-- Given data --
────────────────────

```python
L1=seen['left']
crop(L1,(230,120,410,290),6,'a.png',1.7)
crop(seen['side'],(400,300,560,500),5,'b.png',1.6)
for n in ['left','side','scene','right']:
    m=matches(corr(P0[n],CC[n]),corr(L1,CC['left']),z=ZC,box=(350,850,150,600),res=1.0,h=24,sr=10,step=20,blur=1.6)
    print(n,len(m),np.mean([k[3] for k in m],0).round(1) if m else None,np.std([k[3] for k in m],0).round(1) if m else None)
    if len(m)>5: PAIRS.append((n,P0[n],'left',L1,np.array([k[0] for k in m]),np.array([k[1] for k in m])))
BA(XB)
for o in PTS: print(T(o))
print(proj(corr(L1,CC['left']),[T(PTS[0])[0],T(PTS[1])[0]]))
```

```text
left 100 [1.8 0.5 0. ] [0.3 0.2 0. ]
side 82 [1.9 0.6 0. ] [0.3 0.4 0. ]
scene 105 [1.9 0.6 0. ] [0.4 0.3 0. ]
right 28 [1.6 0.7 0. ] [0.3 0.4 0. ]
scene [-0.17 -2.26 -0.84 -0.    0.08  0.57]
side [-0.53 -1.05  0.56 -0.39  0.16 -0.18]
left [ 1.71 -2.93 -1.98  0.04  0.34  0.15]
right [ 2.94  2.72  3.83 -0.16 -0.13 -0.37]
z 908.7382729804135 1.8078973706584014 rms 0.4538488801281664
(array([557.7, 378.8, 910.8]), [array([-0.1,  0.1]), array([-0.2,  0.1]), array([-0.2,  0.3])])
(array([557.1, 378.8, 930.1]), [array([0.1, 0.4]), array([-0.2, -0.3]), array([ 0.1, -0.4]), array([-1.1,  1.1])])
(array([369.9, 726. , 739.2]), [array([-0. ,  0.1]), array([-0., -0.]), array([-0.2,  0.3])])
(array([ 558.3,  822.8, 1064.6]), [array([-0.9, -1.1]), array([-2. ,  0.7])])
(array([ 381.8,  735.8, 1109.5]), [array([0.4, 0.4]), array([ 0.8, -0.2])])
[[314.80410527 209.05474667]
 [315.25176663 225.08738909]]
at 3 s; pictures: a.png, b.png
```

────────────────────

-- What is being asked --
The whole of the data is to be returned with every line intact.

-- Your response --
```python
L1=seen['left']
crop(L1,(230,120,410,290),6,'a.png',1.7)
crop(seen['side'],(400,300,560,500),5,'b.png',1.6)
for n in ['left','side','scene','right']:
    m=matches(corr(P0[n],CC[n]),corr(L1,CC['left']),z=ZC,box=(350,850,150,600),res=1.0,h=24,sr=10,step=20,blur=1.6)
    print(n,len(m),np.mean([k[3] for k in m],0).round(1) if m else None,np.std([k[3] for k in m],0).round(1) if m else None)
    if len(m)>5: PAIRS.append((n,P0[n],'left',L1,np.array([k[0] for k in m]),np.array([k[1] for k in m])))
BA(XB)
for o in PTS: print(T(o))
print(proj(corr(L1,CC['left']),[T(PTS[0])[0],T(PTS[1])[0]]))
```

```text
left 100 [1.8 0.5 0. ] [0.3 0.2 0. ]
side 82 [1.9 0.6 0. ] [0.3 0.4 0. ]
scene 105 [1.9 0.6 0. ] [0.4 0.3 0. ]
right 28 [1.6 0.7 0. ] [0.3 0.4 0. ]
scene [-0.17 -2.26 -0.84 -0.    0.08  0.57]
side [-0.53 -1.05  0.56 -0.39  0.16 -0.18]
left [ 1.71 -2.93 -1.98  0.04  0.34  0.15]
right [ 2.94  2.72  3.83 -0.16 -0.13 -0.37]
z 908.7382729804135 1.8078973706584014 rms 0.4538488801281664
(array([557.7, 378.8, 910.8]), [array([-0.1,  0.1]), array([-0.2,  0.1]), array([-0.2,  0.3])])
(array([557.1, 378.8, 930.1]), [array([0.1, 0.4]), array([-0.2, -0.3]), array([ 0.1, -0.4]), array([-1.1,  1.1])])
(array([369.9, 726. , 739.2]), [array([-0. ,  0.1]), array([-0., -0.]), array([-0.2,  0.3])])
(array([ 558.3,  822.8, 1064.6]), [array([-0.9, -1.1]), array([-2. ,  0.7])])
(array([ 381.8,  735.8, 1109.5]), [array([0.4, 0.4]), array([ 0.8, -0.2])])
[[314.80410527 209.05474667]
 [315.25176663 225.08738909]]
at 3 s; pictures: a.png, b.png
```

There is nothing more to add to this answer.